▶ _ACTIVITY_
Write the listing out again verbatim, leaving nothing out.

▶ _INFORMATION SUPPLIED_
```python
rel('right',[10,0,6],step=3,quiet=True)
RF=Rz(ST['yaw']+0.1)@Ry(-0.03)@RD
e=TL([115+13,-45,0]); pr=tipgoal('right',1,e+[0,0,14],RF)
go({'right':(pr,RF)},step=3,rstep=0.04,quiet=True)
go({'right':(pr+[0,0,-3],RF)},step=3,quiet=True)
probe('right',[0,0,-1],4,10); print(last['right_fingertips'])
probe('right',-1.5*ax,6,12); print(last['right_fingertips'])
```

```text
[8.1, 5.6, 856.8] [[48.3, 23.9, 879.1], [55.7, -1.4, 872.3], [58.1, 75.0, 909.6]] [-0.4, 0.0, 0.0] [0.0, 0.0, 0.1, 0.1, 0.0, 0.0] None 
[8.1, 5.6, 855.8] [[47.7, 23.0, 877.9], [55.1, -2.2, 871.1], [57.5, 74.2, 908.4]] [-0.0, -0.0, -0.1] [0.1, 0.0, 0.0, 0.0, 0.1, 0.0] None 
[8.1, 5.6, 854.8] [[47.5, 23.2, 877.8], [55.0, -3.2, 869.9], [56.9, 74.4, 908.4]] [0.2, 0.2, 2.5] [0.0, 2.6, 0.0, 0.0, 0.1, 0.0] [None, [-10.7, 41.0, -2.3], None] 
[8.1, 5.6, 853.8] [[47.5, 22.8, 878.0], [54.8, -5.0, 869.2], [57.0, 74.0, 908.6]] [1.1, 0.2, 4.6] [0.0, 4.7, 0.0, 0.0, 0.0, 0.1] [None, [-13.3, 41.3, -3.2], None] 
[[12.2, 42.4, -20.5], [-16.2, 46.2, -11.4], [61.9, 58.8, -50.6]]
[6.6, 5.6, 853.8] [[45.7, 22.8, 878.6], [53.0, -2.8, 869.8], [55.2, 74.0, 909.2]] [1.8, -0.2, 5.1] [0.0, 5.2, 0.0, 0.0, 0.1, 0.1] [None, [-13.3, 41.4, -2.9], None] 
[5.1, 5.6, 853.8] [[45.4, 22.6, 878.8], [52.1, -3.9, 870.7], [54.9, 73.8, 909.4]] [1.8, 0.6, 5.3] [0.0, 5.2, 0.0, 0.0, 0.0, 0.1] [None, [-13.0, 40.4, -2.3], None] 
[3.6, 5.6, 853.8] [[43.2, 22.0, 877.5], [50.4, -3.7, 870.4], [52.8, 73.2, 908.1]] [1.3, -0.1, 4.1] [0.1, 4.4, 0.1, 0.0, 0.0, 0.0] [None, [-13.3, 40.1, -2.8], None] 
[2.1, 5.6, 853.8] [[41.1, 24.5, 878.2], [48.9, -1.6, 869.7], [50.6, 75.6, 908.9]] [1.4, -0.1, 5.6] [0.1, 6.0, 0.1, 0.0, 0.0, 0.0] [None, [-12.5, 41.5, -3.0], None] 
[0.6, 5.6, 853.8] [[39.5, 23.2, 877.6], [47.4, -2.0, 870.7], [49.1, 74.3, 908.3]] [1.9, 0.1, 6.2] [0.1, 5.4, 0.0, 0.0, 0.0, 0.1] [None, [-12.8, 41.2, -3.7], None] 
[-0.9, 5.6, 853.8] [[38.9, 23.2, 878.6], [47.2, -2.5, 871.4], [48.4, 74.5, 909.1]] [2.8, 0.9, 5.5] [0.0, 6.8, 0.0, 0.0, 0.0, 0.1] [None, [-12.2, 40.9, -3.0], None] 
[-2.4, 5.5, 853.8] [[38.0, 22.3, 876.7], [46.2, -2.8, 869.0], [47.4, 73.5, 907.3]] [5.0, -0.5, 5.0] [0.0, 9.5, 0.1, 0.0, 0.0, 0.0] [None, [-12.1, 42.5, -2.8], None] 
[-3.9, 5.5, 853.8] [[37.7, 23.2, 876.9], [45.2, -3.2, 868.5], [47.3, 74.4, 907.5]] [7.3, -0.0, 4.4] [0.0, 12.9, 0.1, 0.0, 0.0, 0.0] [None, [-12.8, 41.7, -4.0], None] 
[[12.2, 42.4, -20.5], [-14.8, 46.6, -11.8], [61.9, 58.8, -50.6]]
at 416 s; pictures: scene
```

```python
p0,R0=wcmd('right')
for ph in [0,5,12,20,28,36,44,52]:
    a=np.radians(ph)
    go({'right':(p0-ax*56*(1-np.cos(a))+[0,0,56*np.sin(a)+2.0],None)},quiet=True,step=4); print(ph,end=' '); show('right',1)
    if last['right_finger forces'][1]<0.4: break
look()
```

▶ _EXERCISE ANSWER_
```python
rel('right',[10,0,6],step=3,quiet=True)
RF=Rz(ST['yaw']+0.1)@Ry(-0.03)@RD
e=TL([115+13,-45,0]); pr=tipgoal('right',1,e+[0,0,14],RF)
go({'right':(pr,RF)},step=3,rstep=0.04,quiet=True)
go({'right':(pr+[0,0,-3],RF)},step=3,quiet=True)
probe('right',[0,0,-1],4,10); print(last['right_fingertips'])
probe('right',-1.5*ax,6,12); print(last['right_fingertips'])
```

```text
[8.1, 5.6, 856.8] [[48.3, 23.9, 879.1], [55.7, -1.4, 872.3], [58.1, 75.0, 909.6]] [-0.4, 0.0, 0.0] [0.0, 0.0, 0.1, 0.1, 0.0, 0.0] None 
[8.1, 5.6, 855.8] [[47.7, 23.0, 877.9], [55.1, -2.2, 871.1], [57.5, 74.2, 908.4]] [-0.0, -0.0, -0.1] [0.1, 0.0, 0.0, 0.0, 0.1, 0.0] None 
[8.1, 5.6, 854.8] [[47.5, 23.2, 877.8], [55.0, -3.2, 869.9], [56.9, 74.4, 908.4]] [0.2, 0.2, 2.5] [0.0, 2.6, 0.0, 0.0, 0.1, 0.0] [None, [-10.7, 41.0, -2.3], None] 
[8.1, 5.6, 853.8] [[47.5, 22.8, 878.0], [54.8, -5.0, 869.2], [57.0, 74.0, 908.6]] [1.1, 0.2, 4.6] [0.0, 4.7, 0.0, 0.0, 0.0, 0.1] [None, [-13.3, 41.3, -3.2], None] 
[[12.2, 42.4, -20.5], [-16.2, 46.2, -11.4], [61.9, 58.8, -50.6]]
[6.6, 5.6, 853.8] [[45.7, 22.8, 878.6], [53.0, -2.8, 869.8], [55.2, 74.0, 909.2]] [1.8, -0.2, 5.1] [0.0, 5.2, 0.0, 0.0, 0.1, 0.1] [None, [-13.3, 41.4, -2.9], None] 
[5.1, 5.6, 853.8] [[45.4, 22.6, 878.8], [52.1, -3.9, 870.7], [54.9, 73.8, 909.4]] [1.8, 0.6, 5.3] [0.0, 5.2, 0.0, 0.0, 0.0, 0.1] [None, [-13.0, 40.4, -2.3], None] 
[3.6, 5.6, 853.8] [[43.2, 22.0, 877.5], [50.4, -3.7, 870.4], [52.8, 73.2, 908.1]] [1.3, -0.1, 4.1] [0.1, 4.4, 0.1, 0.0, 0.0, 0.0] [None, [-13.3, 40.1, -2.8], None] 
[2.1, 5.6, 853.8] [[41.1, 24.5, 878.2], [48.9, -1.6, 869.7], [50.6, 75.6, 908.9]] [1.4, -0.1, 5.6] [0.1, 6.0, 0.1, 0.0, 0.0, 0.0] [None, [-12.5, 41.5, -3.0], None] 
[0.6, 5.6, 853.8] [[39.5, 23.2, 877.6], [47.4, -2.0, 870.7], [49.1, 74.3, 908.3]] [1.9, 0.1, 6.2] [0.1, 5.4, 0.0, 0.0, 0.0, 0.1] [None, [-12.8, 41.2, -3.7], None] 
[-0.9, 5.6, 853.8] [[38.9, 23.2, 878.6], [47.2, -2.5, 871.4], [48.4, 74.5, 909.1]] [2.8, 0.9, 5.5] [0.0, 6.8, 0.0, 0.0, 0.0, 0.1] [None, [-12.2, 40.9, -3.0], None] 
[-2.4, 5.5, 853.8] [[38.0, 22.3, 876.7], [46.2, -2.8, 869.0], [47.4, 73.5, 907.3]] [5.0, -0.5, 5.0] [0.0, 9.5, 0.1, 0.0, 0.0, 0.0] [None, [-12.1, 42.5, -2.8], None] 
[-3.9, 5.5, 853.8] [[37.7, 23.2, 876.9], [45.2, -3.2, 868.5], [47.3, 74.4, 907.5]] [7.3, -0.0, 4.4] [0.0, 12.9, 0.1, 0.0, 0.0, 0.0] [None, [-12.8, 41.7, -4.0], None] 
[[12.2, 42.4, -20.5], [-14.8, 46.6, -11.8], [61.9, 58.8, -50.6]]
at 416 s; pictures: scene
```

```python
p0,R0=wcmd('right')
for ph in [0,5,12,20,28,36,44,52]:
    a=np.radians(ph)
    go({'right':(p0-ax*56*(1-np.cos(a))+[0,0,56*np.sin(a)+2.0],None)},quiet=True,step=4); print(ph,end=' '); show('right',1)
    if last['right_finger forces'][1]<0.4: break
look()
```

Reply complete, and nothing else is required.